しかし、ヘラヴィーは1616年ごろ、つまり、この覚書が完成した年に亡くなっており、彼のこの本に関する見解は、この本が出される前のものです。明らかに、これほど広く扱った著作は、完全に執筆、編集されるまで、実質的な信用性を得ることはできません。しかし、イランの文学について研究を行っている中東学者やイラン学者は、ある時期まで、この本の存在は知られておらず、おそらく、その理由は、手稿の本数がわずかなことと、この本が長編だったため写本が難しかったことにあるとしています。

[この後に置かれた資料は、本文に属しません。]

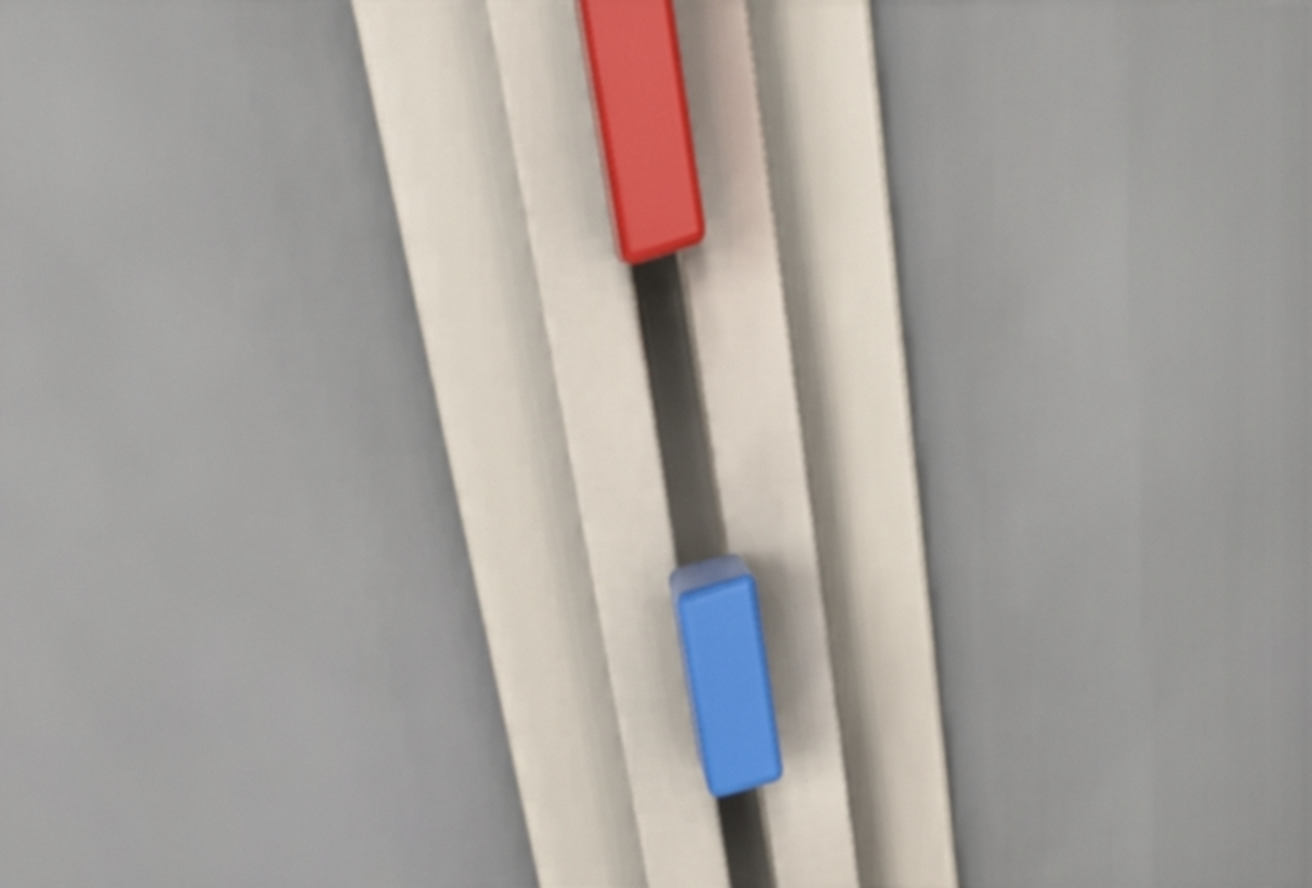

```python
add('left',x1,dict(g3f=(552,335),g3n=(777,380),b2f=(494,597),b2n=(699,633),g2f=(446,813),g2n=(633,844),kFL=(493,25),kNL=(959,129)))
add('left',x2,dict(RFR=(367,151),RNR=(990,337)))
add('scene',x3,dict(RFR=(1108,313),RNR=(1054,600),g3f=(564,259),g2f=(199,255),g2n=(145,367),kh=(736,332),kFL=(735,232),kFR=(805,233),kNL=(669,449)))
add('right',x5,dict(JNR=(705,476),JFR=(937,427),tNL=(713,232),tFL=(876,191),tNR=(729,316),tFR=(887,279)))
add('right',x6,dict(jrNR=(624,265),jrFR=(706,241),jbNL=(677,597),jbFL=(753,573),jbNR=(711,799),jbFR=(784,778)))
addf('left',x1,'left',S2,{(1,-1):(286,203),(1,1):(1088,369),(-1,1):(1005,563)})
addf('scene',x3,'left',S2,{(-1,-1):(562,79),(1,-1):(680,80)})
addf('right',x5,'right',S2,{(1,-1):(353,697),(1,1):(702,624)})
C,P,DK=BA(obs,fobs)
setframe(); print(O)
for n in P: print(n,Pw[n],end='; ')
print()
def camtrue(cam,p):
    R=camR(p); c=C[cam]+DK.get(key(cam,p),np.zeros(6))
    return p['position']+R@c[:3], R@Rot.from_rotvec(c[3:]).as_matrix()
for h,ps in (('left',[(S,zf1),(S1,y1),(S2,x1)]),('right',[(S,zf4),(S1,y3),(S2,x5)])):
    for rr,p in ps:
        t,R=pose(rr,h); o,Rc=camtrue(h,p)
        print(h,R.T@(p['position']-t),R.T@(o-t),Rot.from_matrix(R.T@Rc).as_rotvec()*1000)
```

この覚書は、オウハディーの後の時代にも、昔の著述家や現代の研究者によって繰り返し使われました。この本は、ダーゲスターニーという人物により、初めて使用され、扱われている詩人が多いことから、詩人に関する多くの情報を発掘し、著述に利用されました。
その後、多くの本の著述に利用されてきました。(省略)現代では、ゴルチーン・マアーニー、ザビーオッラーサファーといった研究者が、大変広範な形でこの覚書を利用しています。